A fixed-power design is a sequential experiment plan where the stopping rule is based on achieving a pre-specified level of statistical power rather than on observing a statistically significant result. Instead of asking "is the effect significant yet?" at each interim analysis, a fixed-power design asks "do I now have enough data to guarantee the power level I planned for?" When the answer is yes, the experiment stops and the final analysis is conducted.
This approach was introduced in a 2024 research paper by Nordin and Schultzberg at Spotify, which proposed precision-based stopping rules as an alternative to significance-based sequential methods. The core idea: if your stopping criterion doesn't depend on the observed treatment effect, you can peek at intermediate results without biasing inference. Power, unlike significance, is a function of sample size and variance, not of the observed effect. So peeking at power is safe in a way that peeking at p-values is not.
How does a fixed-power design differ from standard sequential testing?
In a group sequential test or always-valid inference method, the decision to stop depends on the observed test statistic. The data you've seen determines whether you stop. Because the stopping rule is tied to the outcome, sequential corrections (alpha spending, confidence sequences) are required to maintain valid false positive rates.
A fixed-power design decouples stopping from the observed effect. You stop when the accumulated sample guarantees a target power level, not when the data looks promising. Since the stopping rule doesn't depend on the treatment effect estimate, it doesn't introduce the selection bias that causes the peeking problem. The final analysis can use a standard fixed-horizon test at the nominal significance level.
This is a genuine structural difference. Standard sequential methods solve peeking by adjusting thresholds. Fixed-power designs avoid the problem entirely by changing what you peek at.
What can you peek at during a fixed-power experiment?
The Spotify blog post on fixed-power designs explains the distinction. You can safely peek at anything that determines whether you've reached your power target: the current sample size, the observed variance of your metric, and the resulting power estimate. These quantities don't carry information about whether the treatment effect is positive or negative, so monitoring them doesn't bias the final test.
You still can't peek at the treatment effect itself, the p-value, or the confidence interval during the experiment. Those remain off-limits until the power criterion is met and the experiment stops.

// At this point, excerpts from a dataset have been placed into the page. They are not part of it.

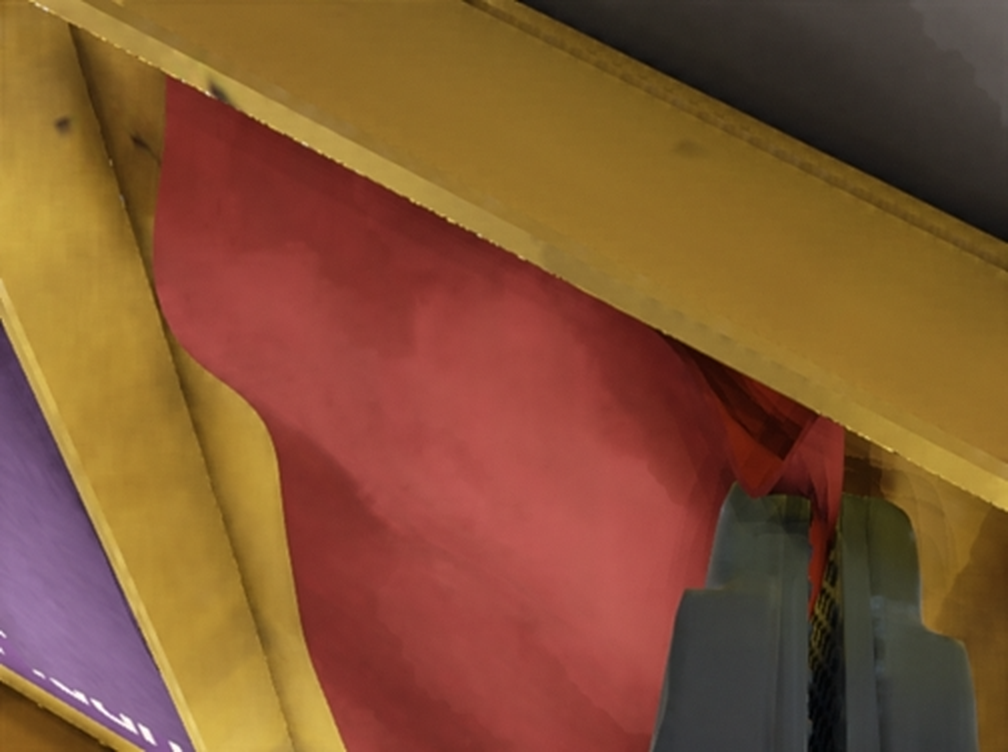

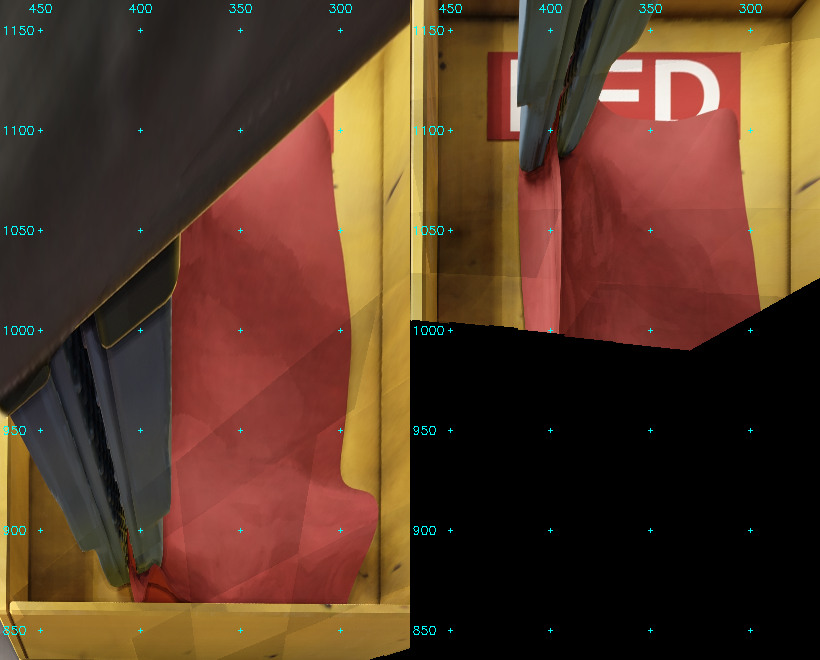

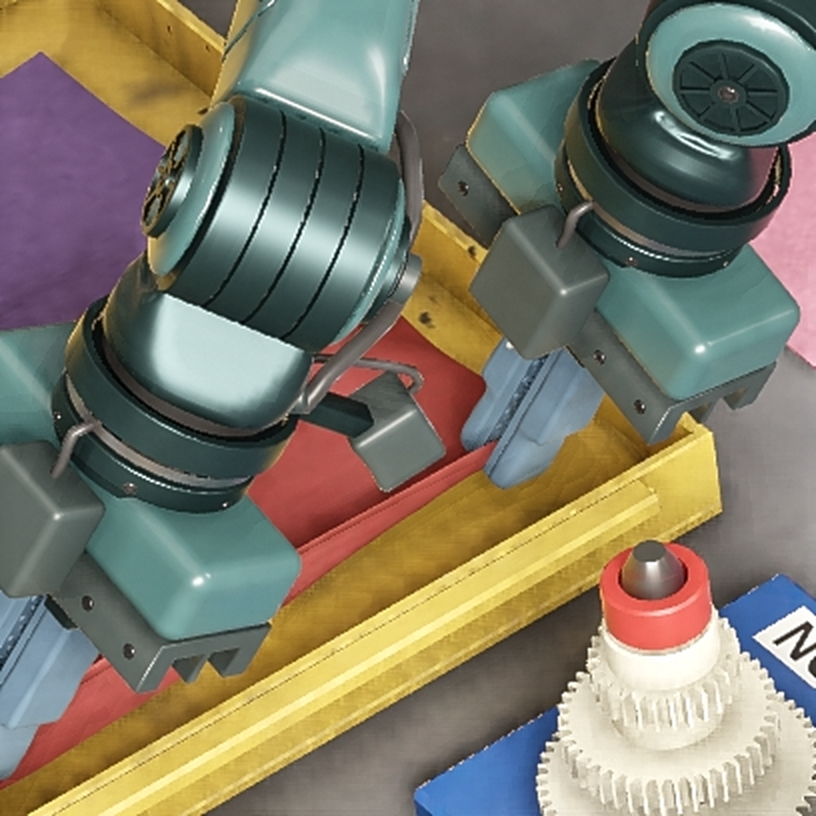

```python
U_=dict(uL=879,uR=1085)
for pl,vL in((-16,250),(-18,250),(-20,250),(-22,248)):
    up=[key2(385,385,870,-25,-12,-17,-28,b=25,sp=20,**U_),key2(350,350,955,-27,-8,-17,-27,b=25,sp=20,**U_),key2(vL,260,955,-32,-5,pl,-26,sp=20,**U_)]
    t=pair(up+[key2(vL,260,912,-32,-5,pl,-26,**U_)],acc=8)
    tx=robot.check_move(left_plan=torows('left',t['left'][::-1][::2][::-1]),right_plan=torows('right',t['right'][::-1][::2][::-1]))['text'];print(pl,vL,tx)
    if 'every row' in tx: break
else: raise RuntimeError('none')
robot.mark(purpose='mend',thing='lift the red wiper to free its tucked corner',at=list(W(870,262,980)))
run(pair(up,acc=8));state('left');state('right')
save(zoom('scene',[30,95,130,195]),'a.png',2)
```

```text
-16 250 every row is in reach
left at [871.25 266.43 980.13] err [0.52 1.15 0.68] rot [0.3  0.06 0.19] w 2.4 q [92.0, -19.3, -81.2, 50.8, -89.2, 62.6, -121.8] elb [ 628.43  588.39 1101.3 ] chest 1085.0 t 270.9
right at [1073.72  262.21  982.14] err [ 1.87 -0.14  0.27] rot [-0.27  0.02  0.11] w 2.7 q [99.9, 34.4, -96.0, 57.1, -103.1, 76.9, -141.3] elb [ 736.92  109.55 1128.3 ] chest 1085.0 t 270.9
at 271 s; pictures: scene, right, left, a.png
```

In practice, this means you can build a dashboard showing "this experiment currently has 72% power and needs approximately 4 more days to reach 80%" without compromising the statistical validity of the result. Teams at Spotify get a real-time view of when their experiment will be ready for analysis, which helps with planning and bandwidth allocation across the 10,000+ experiments running annually.
When is a fixed-power design the right choice?

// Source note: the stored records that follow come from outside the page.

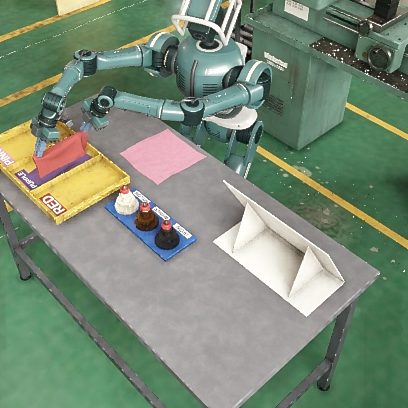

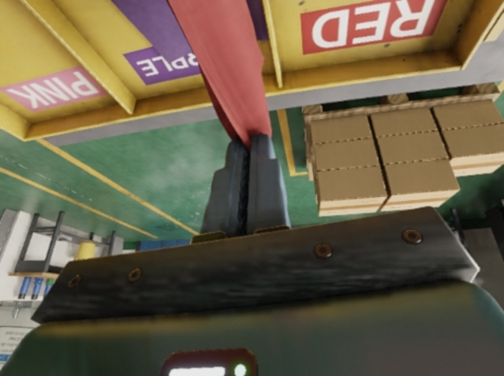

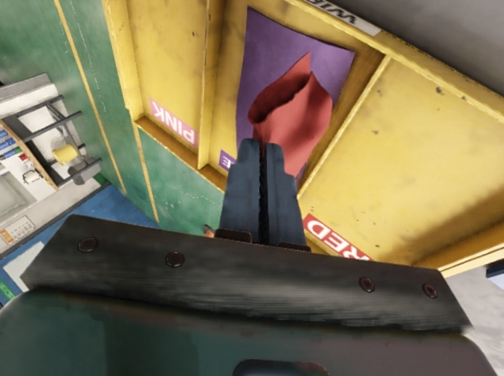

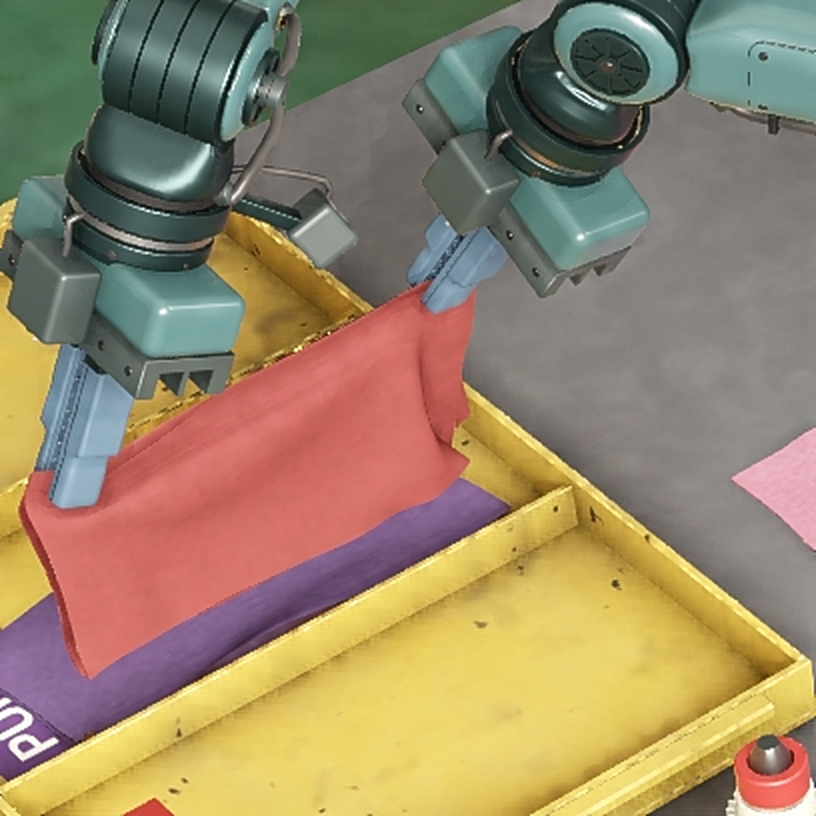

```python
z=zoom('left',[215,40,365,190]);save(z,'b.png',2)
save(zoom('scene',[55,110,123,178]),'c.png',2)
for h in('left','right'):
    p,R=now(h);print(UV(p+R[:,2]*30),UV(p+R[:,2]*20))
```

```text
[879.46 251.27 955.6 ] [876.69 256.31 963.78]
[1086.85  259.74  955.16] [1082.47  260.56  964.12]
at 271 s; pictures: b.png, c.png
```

Fixed-power designs work best when the primary uncertainty is about variance, not about traffic. If you're running an experiment on a metric whose variance you haven't observed before (a new metric, a new user segment, a recently launched feature), the required sample size is hard to estimate in advance. A fixed-power design adapts: it monitors the accumulating variance and stops when enough data has been collected to guarantee the target power, regardless of whether that takes more or less time than initially expected.

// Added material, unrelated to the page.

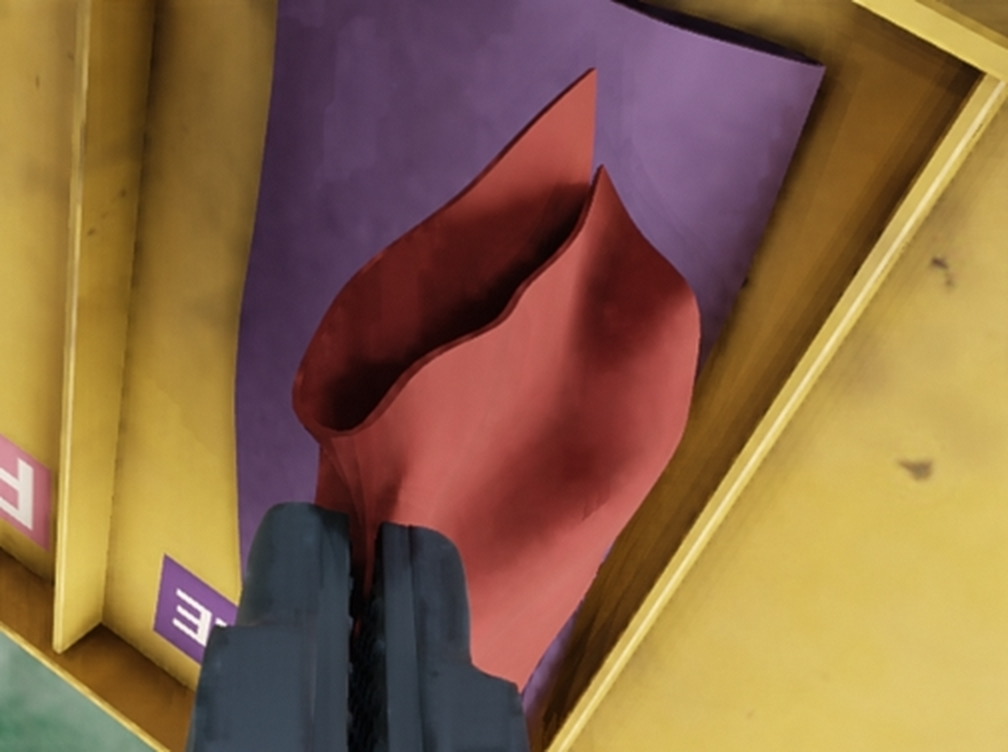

They're also useful when the cost of the experiment is proportional to its duration and you want to stop as soon as the power target is met. No overshooting.
Fixed-power designs are less useful when you want the option to stop early because the effect is very large. In a GST, a large effect can be detected at the first interim analysis. In a fixed-power design, you still wait until the power criterion is satisfied, even if the evidence for the effect is already overwhelming. The two approaches optimize for different things: GSTs optimize for expected sample size given the effect, fixed-power designs optimize for guaranteed power regardless of the effect.
How does this connect to precision-based designs?
The fixed-power design is one of two precision-based stopping rules proposed in the same paper. The other is a fixed-width confidence interval design, which stops when the confidence interval around the treatment effect is narrow enough (i.e., precise enough) to be useful for decision-making, regardless of whether it contains zero.
Both share the same principle: the stopping rule is a function of precision (sample size, variance), not of the observed effect. Both allow peeking at precision metrics without sequential corrections. Confidence supports fixed-power designs as part of its sequential testing toolkit, giving teams an alternative when the standard GST or always-valid inference framework isn't the best fit.